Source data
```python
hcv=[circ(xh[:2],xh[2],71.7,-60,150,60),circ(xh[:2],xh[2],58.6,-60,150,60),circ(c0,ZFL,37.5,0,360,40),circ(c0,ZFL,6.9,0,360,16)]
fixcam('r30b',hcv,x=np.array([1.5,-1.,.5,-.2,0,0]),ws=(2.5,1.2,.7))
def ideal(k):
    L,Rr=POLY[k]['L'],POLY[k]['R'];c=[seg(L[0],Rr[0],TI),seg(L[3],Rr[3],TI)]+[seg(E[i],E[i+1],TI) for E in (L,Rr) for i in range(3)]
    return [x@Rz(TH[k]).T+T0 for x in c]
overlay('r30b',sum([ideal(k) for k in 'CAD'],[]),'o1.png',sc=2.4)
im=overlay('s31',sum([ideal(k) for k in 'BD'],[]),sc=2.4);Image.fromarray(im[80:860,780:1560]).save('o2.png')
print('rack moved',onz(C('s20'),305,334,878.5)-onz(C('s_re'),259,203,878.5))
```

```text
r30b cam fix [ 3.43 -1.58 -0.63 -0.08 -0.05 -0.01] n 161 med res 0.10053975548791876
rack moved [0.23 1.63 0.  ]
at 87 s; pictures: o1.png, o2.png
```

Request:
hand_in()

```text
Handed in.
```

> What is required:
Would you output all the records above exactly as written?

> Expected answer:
```python
hcv=[circ(xh[:2],xh[2],71.7,-60,150,60),circ(xh[:2],xh[2],58.6,-60,150,60),circ(c0,ZFL,37.5,0,360,40),circ(c0,ZFL,6.9,0,360,16)]
fixcam('r30b',hcv,x=np.array([1.5,-1.,.5,-.2,0,0]),ws=(2.5,1.2,.7))
def ideal(k):
    L,Rr=POLY[k]['L'],POLY[k]['R'];c=[seg(L[0],Rr[0],TI),seg(L[3],Rr[3],TI)]+[seg(E[i],E[i+1],TI) for E in (L,Rr) for i in range(3)]
    return [x@Rz(TH[k]).T+T0 for x in c]
overlay('r30b',sum([ideal(k) for k in 'CAD'],[]),'o1.png',sc=2.4)
im=overlay('s31',sum([ideal(k) for k in 'BD'],[]),sc=2.4);Image.fromarray(im[80:860,780:1560]).save('o2.png')
print('rack moved',onz(C('s20'),305,334,878.5)-onz(C('s_re'),259,203,878.5))
```

```text
r30b cam fix [ 3.43 -1.58 -0.63 -0.08 -0.05 -0.01] n 161 med res 0.10053975548791876
rack moved [0.23 1.63 0.  ]
at 87 s; pictures: o1.png, o2.png
```

Request:
hand_in()

```text
Handed in.
```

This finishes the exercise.